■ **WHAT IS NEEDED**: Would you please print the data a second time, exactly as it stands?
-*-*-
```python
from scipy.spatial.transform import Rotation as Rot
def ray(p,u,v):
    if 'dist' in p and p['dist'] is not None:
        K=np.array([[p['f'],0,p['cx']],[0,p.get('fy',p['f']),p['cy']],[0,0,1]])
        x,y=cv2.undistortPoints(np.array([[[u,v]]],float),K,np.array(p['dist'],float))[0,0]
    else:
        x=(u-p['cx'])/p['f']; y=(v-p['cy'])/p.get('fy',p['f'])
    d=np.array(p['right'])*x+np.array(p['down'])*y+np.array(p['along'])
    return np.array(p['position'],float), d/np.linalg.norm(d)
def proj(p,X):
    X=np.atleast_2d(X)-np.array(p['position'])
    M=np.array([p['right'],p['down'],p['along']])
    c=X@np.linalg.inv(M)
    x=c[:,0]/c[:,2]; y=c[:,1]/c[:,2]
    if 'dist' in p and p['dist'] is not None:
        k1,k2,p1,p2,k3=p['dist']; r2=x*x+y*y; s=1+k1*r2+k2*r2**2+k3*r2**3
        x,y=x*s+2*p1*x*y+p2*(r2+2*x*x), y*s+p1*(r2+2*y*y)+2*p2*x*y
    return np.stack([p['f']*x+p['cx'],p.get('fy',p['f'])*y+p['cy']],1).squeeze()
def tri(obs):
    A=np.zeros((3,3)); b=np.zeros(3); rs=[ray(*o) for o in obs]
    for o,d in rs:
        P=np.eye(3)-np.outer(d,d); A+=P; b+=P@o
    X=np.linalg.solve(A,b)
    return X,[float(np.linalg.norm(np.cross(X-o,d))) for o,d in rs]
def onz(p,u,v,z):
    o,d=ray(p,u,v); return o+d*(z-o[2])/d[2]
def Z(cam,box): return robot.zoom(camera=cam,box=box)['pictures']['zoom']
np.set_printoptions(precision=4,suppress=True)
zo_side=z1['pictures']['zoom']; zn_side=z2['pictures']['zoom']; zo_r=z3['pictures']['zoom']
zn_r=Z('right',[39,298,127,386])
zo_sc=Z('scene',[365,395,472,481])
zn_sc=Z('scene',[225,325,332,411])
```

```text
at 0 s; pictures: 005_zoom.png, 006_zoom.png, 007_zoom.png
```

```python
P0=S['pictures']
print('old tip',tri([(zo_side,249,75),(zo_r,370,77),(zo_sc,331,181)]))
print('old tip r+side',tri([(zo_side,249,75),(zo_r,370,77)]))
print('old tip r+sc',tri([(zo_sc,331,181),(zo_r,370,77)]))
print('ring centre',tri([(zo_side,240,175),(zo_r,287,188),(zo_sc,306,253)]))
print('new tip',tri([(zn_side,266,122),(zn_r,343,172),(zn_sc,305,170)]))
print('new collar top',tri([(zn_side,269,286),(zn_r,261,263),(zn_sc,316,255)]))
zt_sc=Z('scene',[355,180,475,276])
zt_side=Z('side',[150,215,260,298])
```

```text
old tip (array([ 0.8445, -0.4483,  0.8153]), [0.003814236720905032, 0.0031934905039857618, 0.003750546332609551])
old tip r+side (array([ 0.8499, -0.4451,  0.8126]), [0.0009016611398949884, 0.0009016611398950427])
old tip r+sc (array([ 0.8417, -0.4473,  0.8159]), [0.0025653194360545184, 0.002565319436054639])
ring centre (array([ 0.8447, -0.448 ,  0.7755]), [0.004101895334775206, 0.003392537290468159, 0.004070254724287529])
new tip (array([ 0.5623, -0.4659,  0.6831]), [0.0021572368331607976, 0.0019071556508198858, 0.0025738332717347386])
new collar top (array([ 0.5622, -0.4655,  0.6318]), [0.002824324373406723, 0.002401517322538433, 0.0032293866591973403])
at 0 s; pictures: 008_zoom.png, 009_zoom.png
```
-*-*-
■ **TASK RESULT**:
```python
from scipy.spatial.transform import Rotation as Rot
def ray(p,u,v):
    if 'dist' in p and p['dist'] is not None:
        K=np.array([[p['f'],0,p['cx']],[0,p.get('fy',p['f']),p['cy']],[0,0,1]])
        x,y=cv2.undistortPoints(np.array([[[u,v]]],float),K,np.array(p['dist'],float))[0,0]
    else:
        x=(u-p['cx'])/p['f']; y=(v-p['cy'])/p.get('fy',p['f'])
    d=np.array(p['right'])*x+np.array(p['down'])*y+np.array(p['along'])
    return np.array(p['position'],float), d/np.linalg.norm(d)
def proj(p,X):
    X=np.atleast_2d(X)-np.array(p['position'])
    M=np.array([p['right'],p['down'],p['along']])
    c=X@np.linalg.inv(M)
    x=c[:,0]/c[:,2]; y=c[:,1]/c[:,2]
    if 'dist' in p and p['dist'] is not None:
        k1,k2,p1,p2,k3=p['dist']; r2=x*x+y*y; s=1+k1*r2+k2*r2**2+k3*r2**3
        x,y=x*s+2*p1*x*y+p2*(r2+2*x*x), y*s+p1*(r2+2*y*y)+2*p2*x*y
    return np.stack([p['f']*x+p['cx'],p.get('fy',p['f'])*y+p['cy']],1).squeeze()
def tri(obs):
    A=np.zeros((3,3)); b=np.zeros(3); rs=[ray(*o) for o in obs]
    for o,d in rs:
        P=np.eye(3)-np.outer(d,d); A+=P; b+=P@o
    X=np.linalg.solve(A,b)
    return X,[float(np.linalg.norm(np.cross(X-o,d))) for o,d in rs]
def onz(p,u,v,z):
    o,d=ray(p,u,v); return o+d*(z-o[2])/d[2]
def Z(cam,box): return robot.zoom(camera=cam,box=box)['pictures']['zoom']
np.set_printoptions(precision=4,suppress=True)
zo_side=z1['pictures']['zoom']; zn_side=z2['pictures']['zoom']; zo_r=z3['pictures']['zoom']
zn_r=Z('right',[39,298,127,386])
zo_sc=Z('scene',[365,395,472,481])
zn_sc=Z('scene',[225,325,332,411])
```

```text
at 0 s; pictures: 005_zoom.png, 006_zoom.png, 007_zoom.png
```

```python
P0=S['pictures']
print('old tip',tri([(zo_side,249,75),(zo_r,370,77),(zo_sc,331,181)]))
print('old tip r+side',tri([(zo_side,249,75),(zo_r,370,77)]))
print('old tip r+sc',tri([(zo_sc,331,181),(zo_r,370,77)]))
print('ring centre',tri([(zo_side,240,175),(zo_r,287,188),(zo_sc,306,253)]))
print('new tip',tri([(zn_side,266,122),(zn_r,343,172),(zn_sc,305,170)]))
print('new collar top',tri([(zn_side,269,286),(zn_r,261,263),(zn_sc,316,255)]))
zt_sc=Z('scene',[355,180,475,276])
zt_side=Z('side',[150,215,260,298])
```

```text
old tip (array([ 0.8445, -0.4483,  0.8153]), [0.003814236720905032, 0.0031934905039857618, 0.003750546332609551])
old tip r+side (array([ 0.8499, -0.4451,  0.8126]), [0.0009016611398949884, 0.0009016611398950427])
old tip r+sc (array([ 0.8417, -0.4473,  0.8159]), [0.0025653194360545184, 0.002565319436054639])
ring centre (array([ 0.8447, -0.448 ,  0.7755]), [0.004101895334775206, 0.003392537290468159, 0.004070254724287529])
new tip (array([ 0.5623, -0.4659,  0.6831]), [0.0021572368331607976, 0.0019071556508198858, 0.0025738332717347386])
new collar top (array([ 0.5622, -0.4655,  0.6318]), [0.002824324373406723, 0.002401517322538433, 0.0032293866591973403])
at 0 s; pictures: 008_zoom.png, 009_zoom.png
```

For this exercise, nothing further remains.